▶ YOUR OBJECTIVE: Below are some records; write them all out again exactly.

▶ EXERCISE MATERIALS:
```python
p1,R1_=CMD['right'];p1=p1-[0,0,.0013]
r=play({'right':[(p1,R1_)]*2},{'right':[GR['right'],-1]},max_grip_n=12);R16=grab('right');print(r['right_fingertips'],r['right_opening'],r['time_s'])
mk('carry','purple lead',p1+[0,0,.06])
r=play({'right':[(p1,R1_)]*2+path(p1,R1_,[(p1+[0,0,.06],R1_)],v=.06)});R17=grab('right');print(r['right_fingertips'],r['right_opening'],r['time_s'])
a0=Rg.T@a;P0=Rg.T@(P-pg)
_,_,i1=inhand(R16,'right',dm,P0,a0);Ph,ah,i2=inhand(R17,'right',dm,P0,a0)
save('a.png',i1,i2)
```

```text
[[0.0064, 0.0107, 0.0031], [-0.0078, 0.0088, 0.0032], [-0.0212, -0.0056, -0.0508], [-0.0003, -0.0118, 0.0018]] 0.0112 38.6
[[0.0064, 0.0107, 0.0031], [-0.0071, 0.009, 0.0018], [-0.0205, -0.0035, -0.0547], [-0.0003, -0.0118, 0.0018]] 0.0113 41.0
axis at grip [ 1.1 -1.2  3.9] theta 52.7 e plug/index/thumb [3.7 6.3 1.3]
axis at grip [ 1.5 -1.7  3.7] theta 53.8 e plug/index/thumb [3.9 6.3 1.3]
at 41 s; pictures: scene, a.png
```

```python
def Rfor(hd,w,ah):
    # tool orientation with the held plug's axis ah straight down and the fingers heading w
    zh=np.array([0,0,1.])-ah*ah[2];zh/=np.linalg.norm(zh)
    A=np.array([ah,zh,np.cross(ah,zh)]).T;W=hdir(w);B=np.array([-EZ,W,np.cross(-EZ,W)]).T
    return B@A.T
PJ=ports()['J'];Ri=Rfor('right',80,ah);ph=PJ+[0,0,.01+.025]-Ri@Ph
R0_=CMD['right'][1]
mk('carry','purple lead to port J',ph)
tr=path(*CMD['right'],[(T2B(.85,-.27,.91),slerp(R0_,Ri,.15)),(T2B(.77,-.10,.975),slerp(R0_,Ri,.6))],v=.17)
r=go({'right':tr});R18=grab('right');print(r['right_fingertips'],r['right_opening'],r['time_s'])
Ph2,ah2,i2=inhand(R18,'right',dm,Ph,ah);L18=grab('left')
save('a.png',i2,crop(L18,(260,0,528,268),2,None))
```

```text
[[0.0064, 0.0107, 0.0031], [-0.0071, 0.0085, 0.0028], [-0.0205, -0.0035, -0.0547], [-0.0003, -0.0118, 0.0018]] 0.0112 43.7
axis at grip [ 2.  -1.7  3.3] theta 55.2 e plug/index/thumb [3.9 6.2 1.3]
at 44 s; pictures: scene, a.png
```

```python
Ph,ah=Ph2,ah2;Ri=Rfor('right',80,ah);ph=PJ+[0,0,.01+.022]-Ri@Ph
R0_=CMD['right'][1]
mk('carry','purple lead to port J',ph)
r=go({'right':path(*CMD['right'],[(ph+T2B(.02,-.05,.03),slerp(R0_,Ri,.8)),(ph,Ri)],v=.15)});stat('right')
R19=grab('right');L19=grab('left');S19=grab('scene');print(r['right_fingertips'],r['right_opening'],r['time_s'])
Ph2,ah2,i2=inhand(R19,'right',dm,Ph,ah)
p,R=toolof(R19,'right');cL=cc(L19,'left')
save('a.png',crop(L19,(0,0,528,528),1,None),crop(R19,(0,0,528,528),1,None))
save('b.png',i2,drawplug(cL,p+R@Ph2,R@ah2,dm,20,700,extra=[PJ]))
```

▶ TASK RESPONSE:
```python
p1,R1_=CMD['right'];p1=p1-[0,0,.0013]
r=play({'right':[(p1,R1_)]*2},{'right':[GR['right'],-1]},max_grip_n=12);R16=grab('right');print(r['right_fingertips'],r['right_opening'],r['time_s'])
mk('carry','purple lead',p1+[0,0,.06])
r=play({'right':[(p1,R1_)]*2+path(p1,R1_,[(p1+[0,0,.06],R1_)],v=.06)});R17=grab('right');print(r['right_fingertips'],r['right_opening'],r['time_s'])
a0=Rg.T@a;P0=Rg.T@(P-pg)
_,_,i1=inhand(R16,'right',dm,P0,a0);Ph,ah,i2=inhand(R17,'right',dm,P0,a0)
save('a.png',i1,i2)
```

```text
[[0.0064, 0.0107, 0.0031], [-0.0078, 0.0088, 0.0032], [-0.0212, -0.0056, -0.0508], [-0.0003, -0.0118, 0.0018]] 0.0112 38.6
[[0.0064, 0.0107, 0.0031], [-0.0071, 0.009, 0.0018], [-0.0205, -0.0035, -0.0547], [-0.0003, -0.0118, 0.0018]] 0.0113 41.0
axis at grip [ 1.1 -1.2  3.9] theta 52.7 e plug/index/thumb [3.7 6.3 1.3]
axis at grip [ 1.5 -1.7  3.7] theta 53.8 e plug/index/thumb [3.9 6.3 1.3]
at 41 s; pictures: scene, a.png
```

```python
def Rfor(hd,w,ah):
    # tool orientation with the held plug's axis ah straight down and the fingers heading w
    zh=np.array([0,0,1.])-ah*ah[2];zh/=np.linalg.norm(zh)
    A=np.array([ah,zh,np.cross(ah,zh)]).T;W=hdir(w);B=np.array([-EZ,W,np.cross(-EZ,W)]).T
    return B@A.T
PJ=ports()['J'];Ri=Rfor('right',80,ah);ph=PJ+[0,0,.01+.025]-Ri@Ph
R0_=CMD['right'][1]
mk('carry','purple lead to port J',ph)
tr=path(*CMD['right'],[(T2B(.85,-.27,.91),slerp(R0_,Ri,.15)),(T2B(.77,-.10,.975),slerp(R0_,Ri,.6))],v=.17)
r=go({'right':tr});R18=grab('right');print(r['right_fingertips'],r['right_opening'],r['time_s'])
Ph2,ah2,i2=inhand(R18,'right',dm,Ph,ah);L18=grab('left')
save('a.png',i2,crop(L18,(260,0,528,268),2,None))
```

```text
[[0.0064, 0.0107, 0.0031], [-0.0071, 0.0085, 0.0028], [-0.0205, -0.0035, -0.0547], [-0.0003, -0.0118, 0.0018]] 0.0112 43.7
axis at grip [ 2.  -1.7  3.3] theta 55.2 e plug/index/thumb [3.9 6.2 1.3]
at 44 s; pictures: scene, a.png
```

```python
Ph,ah=Ph2,ah2;Ri=Rfor('right',80,ah);ph=PJ+[0,0,.01+.022]-Ri@Ph
R0_=CMD['right'][1]
mk('carry','purple lead to port J',ph)
r=go({'right':path(*CMD['right'],[(ph+T2B(.02,-.05,.03),slerp(R0_,Ri,.8)),(ph,Ri)],v=.15)});stat('right')
R19=grab('right');L19=grab('left');S19=grab('scene');print(r['right_fingertips'],r['right_opening'],r['time_s'])
Ph2,ah2,i2=inhand(R19,'right',dm,Ph,ah)
p,R=toolof(R19,'right');cL=cc(L19,'left')
save('a.png',crop(L19,(0,0,528,528),1,None),crop(R19,(0,0,528,528),1,None))
save('b.png',i2,drawplug(cL,p+R@Ph2,R@ah2,dm,20,700,extra=[PJ]))
```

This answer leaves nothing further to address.